伊山さん:私は器用貧乏の完璧主義者。周りの人から褒めてもらえればもらうほど、しんどかった。「自分は全然できていないのに」って。でも最近は素直になろうと思っています。褒めてもらえるってことは、「自分は自分が思うよりも、できているんだ」って思えるようになったし、今までは「自分は何もできないし何もしていない」と思っていたけど、褒め言葉を素直に受け止められるようになってきました。

 

ー 器用貧乏で一つの事を掘り下げられずに悩む人は多いと思います。そんな人に向けて何かメッセージをもらえますか?

 

伊山さん:人って自分が思っているほど他人の事を気にしていないから、完璧主義じゃなくていい(笑) ひとつのことを突き詰められない自分に自信をなくしてしまう時もあるけど、周りばっかり見て焦らないで色々な事が出来る器用な自分を楽しみましょう!って私も自分に言い聞かせながら頑張ります!(笑)

 

金谷移住検討中の方へ一言

金谷移住者 伊山志織さん

 

ー では最後に金谷移住検討中の方にメッセージをお願いします。

 

伊山さん:不安に思わなくても意外と大丈夫だから、とりあえず来たらいいと思います。合わなかったらやめたらいいだけですし。

 

後記

同じ関西出身の伊山さんとは、筆者が金谷に移住した頃からよく話をしていた。なんでも器用にできて、知識も豊富で物知りの彼女の事を本当にすごいなぁと思っていたし、そんな彼女が移住してきてくれて筆者のテンションもこれまでになく上がったのだ。

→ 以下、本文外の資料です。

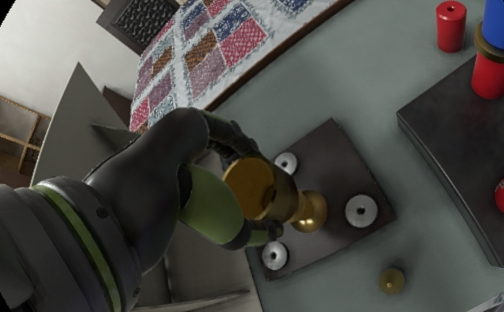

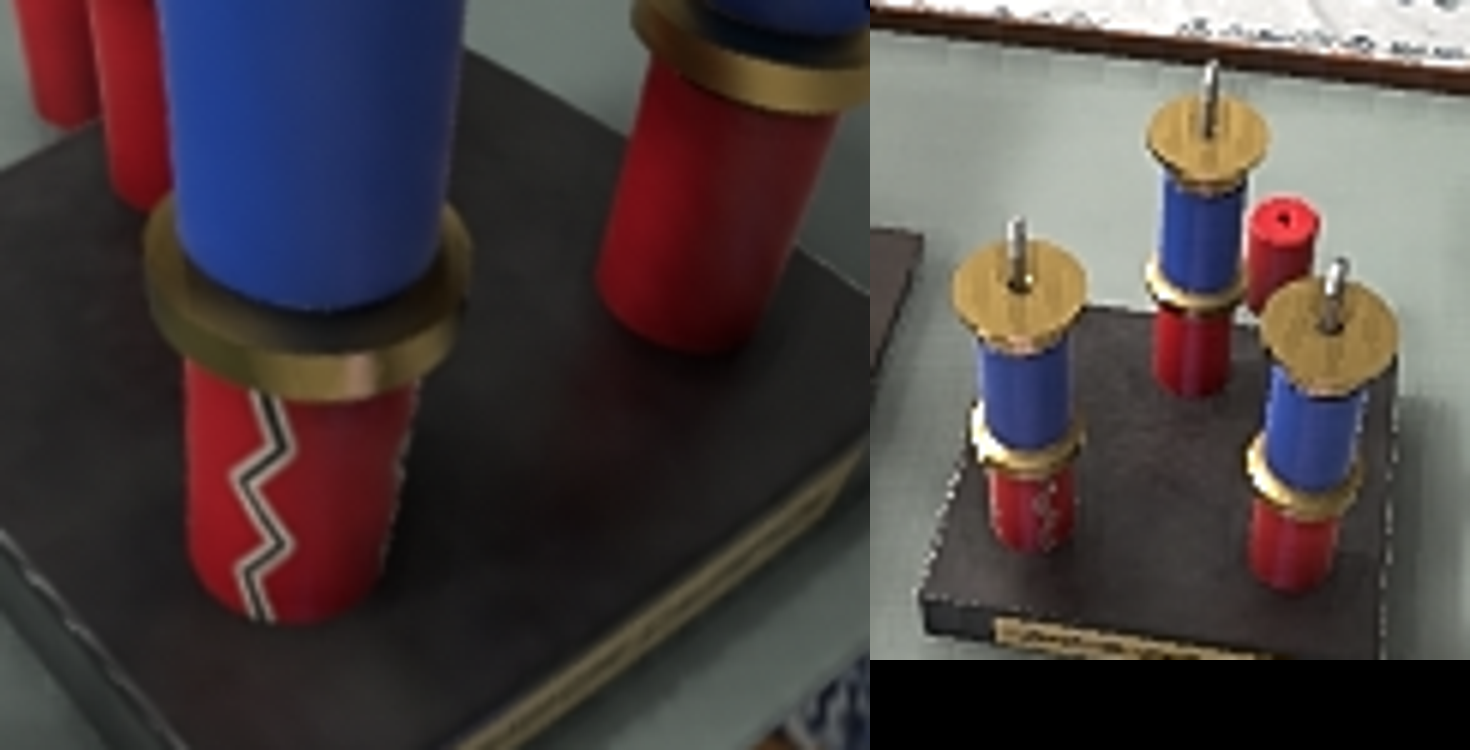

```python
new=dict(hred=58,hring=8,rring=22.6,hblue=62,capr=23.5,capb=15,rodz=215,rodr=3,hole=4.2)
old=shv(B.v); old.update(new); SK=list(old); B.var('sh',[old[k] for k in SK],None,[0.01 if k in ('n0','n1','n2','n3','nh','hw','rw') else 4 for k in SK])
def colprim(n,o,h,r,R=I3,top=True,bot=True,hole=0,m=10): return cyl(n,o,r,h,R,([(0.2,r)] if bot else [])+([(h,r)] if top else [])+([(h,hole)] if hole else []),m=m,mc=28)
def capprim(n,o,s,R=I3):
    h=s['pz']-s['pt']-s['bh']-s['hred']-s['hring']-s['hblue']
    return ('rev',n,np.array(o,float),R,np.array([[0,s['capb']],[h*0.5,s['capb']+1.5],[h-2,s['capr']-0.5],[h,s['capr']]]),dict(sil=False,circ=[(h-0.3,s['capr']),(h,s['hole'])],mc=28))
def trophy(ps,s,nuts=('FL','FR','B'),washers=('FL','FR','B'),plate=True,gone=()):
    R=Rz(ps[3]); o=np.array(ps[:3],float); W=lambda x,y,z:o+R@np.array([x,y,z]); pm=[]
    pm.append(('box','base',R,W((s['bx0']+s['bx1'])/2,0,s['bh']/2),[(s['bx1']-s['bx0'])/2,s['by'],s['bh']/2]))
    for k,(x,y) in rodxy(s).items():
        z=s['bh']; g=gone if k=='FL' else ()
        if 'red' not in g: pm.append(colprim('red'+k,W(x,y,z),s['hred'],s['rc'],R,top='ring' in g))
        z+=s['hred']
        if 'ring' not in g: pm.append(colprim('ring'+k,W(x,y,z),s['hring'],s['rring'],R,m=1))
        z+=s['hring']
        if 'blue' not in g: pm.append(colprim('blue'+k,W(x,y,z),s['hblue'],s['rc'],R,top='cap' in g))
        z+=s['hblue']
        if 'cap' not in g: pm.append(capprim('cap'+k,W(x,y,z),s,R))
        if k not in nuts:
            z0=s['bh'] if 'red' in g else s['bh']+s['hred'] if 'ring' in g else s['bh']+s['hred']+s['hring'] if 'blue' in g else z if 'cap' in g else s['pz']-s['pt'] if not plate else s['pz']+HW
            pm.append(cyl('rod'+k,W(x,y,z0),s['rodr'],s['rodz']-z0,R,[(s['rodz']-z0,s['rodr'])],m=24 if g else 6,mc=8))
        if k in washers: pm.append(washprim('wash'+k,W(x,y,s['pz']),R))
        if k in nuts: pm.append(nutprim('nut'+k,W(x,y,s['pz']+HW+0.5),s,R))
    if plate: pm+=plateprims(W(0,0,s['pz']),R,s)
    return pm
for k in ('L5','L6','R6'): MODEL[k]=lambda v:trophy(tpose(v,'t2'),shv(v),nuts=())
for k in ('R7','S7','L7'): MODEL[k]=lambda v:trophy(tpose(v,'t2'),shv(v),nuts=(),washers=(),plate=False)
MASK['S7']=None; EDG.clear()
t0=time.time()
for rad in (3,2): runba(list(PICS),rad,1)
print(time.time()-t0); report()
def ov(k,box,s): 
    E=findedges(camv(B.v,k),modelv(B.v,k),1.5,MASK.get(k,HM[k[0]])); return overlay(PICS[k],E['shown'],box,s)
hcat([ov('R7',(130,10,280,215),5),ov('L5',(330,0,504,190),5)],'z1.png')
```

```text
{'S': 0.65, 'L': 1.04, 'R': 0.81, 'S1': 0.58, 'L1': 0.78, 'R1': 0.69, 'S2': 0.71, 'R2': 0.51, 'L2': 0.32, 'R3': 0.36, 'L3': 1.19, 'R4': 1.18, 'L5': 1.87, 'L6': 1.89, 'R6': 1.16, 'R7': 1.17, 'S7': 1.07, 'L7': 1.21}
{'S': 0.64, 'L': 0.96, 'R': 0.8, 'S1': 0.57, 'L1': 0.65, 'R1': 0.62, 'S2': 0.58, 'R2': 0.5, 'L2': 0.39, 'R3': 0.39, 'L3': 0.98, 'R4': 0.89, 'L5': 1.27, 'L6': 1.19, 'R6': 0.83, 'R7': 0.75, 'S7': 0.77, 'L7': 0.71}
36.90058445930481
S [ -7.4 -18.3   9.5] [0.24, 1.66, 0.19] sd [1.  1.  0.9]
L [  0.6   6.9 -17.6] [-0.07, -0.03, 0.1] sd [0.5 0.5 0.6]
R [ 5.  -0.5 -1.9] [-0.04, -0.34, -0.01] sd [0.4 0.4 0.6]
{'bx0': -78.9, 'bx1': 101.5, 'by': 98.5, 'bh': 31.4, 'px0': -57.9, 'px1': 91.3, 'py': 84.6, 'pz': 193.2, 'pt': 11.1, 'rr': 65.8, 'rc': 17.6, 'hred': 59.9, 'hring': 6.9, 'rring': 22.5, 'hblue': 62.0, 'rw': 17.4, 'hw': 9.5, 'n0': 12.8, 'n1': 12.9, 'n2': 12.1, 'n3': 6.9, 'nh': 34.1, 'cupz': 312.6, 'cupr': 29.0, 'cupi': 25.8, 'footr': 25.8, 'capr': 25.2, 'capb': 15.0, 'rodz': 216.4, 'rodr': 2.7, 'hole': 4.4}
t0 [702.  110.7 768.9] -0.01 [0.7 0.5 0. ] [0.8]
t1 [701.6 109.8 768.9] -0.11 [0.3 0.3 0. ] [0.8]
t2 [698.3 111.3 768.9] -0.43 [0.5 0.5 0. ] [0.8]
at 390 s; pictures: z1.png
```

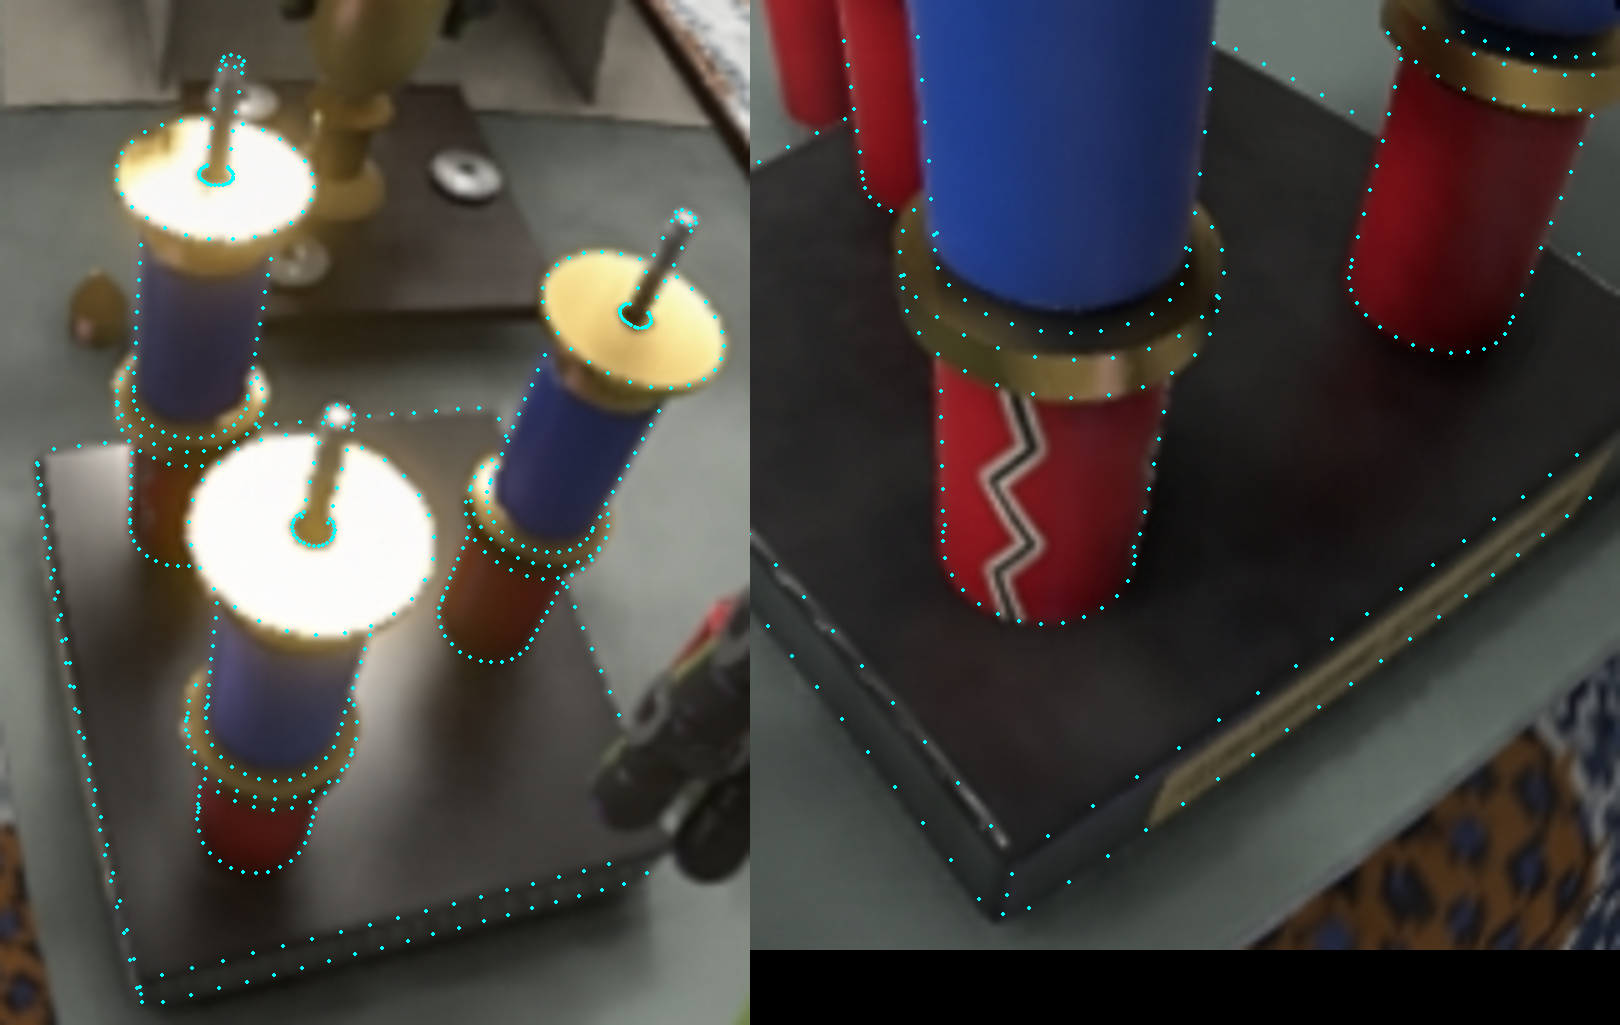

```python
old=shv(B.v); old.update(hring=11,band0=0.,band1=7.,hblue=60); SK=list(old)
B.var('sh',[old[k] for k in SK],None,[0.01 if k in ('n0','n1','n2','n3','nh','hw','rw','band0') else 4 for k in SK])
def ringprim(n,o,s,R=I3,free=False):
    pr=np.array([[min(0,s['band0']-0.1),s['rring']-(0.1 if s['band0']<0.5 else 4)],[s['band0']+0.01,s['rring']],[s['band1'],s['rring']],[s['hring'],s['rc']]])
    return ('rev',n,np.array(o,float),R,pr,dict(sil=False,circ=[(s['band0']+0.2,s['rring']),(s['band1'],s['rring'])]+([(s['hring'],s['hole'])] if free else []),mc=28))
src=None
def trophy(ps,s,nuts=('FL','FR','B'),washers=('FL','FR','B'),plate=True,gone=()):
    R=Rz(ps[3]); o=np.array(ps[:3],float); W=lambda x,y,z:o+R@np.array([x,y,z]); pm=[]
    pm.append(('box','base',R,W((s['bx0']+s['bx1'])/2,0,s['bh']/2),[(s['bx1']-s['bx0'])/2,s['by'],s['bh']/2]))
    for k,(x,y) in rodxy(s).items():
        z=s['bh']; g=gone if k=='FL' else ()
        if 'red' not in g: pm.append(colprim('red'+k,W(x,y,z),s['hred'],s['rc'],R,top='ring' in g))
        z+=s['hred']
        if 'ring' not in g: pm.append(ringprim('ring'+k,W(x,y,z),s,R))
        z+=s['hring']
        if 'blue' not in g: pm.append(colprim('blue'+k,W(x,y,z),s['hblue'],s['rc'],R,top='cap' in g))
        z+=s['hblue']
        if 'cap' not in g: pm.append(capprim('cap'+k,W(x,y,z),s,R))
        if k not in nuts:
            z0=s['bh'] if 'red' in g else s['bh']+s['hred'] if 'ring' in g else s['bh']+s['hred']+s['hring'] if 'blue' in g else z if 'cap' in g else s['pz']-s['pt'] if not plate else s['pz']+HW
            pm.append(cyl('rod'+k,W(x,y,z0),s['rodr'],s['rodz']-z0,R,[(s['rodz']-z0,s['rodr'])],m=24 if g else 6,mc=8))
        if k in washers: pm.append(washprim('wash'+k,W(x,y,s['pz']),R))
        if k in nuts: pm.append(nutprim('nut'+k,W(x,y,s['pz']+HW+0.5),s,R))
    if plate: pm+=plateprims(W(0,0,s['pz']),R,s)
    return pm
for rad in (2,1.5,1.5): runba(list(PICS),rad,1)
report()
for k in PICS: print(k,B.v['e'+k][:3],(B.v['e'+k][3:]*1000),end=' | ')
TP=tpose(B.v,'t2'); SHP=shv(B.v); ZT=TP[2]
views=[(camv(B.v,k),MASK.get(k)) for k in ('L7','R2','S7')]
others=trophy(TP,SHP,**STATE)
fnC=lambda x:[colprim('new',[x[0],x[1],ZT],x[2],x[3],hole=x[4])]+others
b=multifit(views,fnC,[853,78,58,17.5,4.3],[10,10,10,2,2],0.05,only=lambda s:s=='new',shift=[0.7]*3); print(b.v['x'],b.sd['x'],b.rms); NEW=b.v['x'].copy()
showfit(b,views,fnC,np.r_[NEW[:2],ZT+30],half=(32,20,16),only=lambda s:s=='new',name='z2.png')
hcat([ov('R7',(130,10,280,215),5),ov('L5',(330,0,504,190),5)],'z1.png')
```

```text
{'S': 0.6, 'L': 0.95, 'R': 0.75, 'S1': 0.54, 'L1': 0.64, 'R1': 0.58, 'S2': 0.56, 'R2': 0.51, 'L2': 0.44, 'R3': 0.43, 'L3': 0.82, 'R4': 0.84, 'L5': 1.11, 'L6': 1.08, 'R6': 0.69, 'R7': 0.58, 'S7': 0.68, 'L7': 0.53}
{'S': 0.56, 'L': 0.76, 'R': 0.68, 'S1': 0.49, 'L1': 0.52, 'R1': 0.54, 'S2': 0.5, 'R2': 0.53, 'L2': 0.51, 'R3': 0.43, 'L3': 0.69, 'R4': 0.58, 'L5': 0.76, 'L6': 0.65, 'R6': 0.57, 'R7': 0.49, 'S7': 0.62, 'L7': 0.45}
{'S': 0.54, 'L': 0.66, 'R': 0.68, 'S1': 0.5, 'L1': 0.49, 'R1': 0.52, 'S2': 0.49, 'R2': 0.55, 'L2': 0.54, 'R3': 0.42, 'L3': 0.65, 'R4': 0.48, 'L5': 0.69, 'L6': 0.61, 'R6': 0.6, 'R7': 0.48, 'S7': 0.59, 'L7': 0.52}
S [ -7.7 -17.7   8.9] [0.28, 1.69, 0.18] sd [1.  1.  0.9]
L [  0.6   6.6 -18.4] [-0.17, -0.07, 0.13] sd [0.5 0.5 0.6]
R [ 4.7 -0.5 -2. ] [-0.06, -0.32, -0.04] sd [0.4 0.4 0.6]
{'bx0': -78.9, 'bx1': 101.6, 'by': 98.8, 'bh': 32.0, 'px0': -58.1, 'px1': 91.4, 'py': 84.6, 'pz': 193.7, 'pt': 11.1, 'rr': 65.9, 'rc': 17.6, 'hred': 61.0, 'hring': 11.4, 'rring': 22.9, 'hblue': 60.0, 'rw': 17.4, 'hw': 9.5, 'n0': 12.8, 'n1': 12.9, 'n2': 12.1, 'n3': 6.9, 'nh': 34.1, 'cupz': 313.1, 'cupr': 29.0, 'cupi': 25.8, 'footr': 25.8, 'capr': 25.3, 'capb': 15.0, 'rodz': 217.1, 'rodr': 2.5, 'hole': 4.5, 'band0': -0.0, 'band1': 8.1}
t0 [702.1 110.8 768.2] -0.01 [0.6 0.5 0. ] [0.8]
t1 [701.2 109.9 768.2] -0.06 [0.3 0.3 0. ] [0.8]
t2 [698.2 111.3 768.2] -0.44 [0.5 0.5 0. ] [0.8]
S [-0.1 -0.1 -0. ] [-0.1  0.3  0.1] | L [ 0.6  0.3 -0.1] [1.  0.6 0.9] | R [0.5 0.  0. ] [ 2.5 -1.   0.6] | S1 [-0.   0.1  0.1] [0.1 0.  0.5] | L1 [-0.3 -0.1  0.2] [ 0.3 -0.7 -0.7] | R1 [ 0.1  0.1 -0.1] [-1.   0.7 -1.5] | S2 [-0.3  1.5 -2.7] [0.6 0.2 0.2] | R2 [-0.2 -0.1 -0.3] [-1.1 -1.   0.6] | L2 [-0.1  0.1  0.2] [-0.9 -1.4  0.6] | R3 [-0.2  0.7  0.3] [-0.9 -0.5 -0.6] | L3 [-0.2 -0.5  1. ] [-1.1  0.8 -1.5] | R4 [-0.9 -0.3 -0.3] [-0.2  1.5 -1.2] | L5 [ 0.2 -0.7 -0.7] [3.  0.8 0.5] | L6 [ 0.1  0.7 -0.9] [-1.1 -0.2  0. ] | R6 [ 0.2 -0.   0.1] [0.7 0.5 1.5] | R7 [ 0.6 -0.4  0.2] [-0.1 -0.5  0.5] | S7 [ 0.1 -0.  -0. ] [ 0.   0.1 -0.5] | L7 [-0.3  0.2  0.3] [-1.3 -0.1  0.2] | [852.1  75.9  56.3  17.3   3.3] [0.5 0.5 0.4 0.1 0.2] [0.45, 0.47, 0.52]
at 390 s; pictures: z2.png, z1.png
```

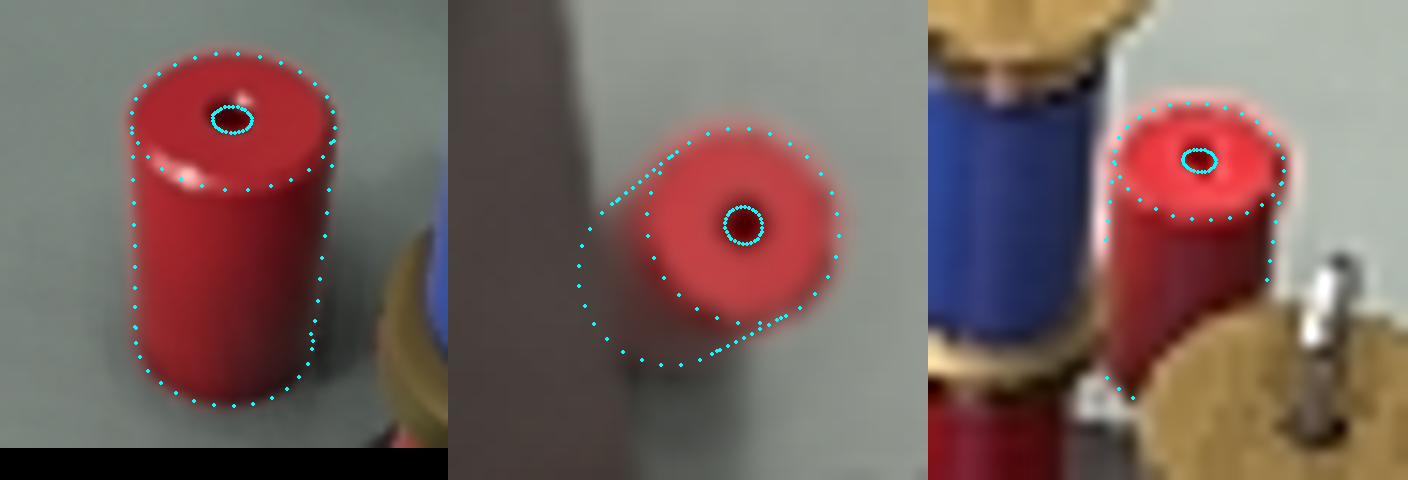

周りから「すごい」と思われていることと裏腹に自身のことを“器用貧乏”と悩む彼女。伊山さんのように同じような悩みを抱えている人も多いのではないだろうか。そんな彼女からのメッセージは誰よりも心に響き、「自分も大丈夫だ、楽しくいよう」と思わせてくれる。

関西弁と持ち前の明るさでみんなを和ませてくれる彼女の存在は、確実に金谷の街の新しい風となっている。そしてまた一人、WEBフリーランス以外の移住者が来てくれて筆者も心強く、今後一緒に何かを作り出すことが楽しみで仕方ないのである。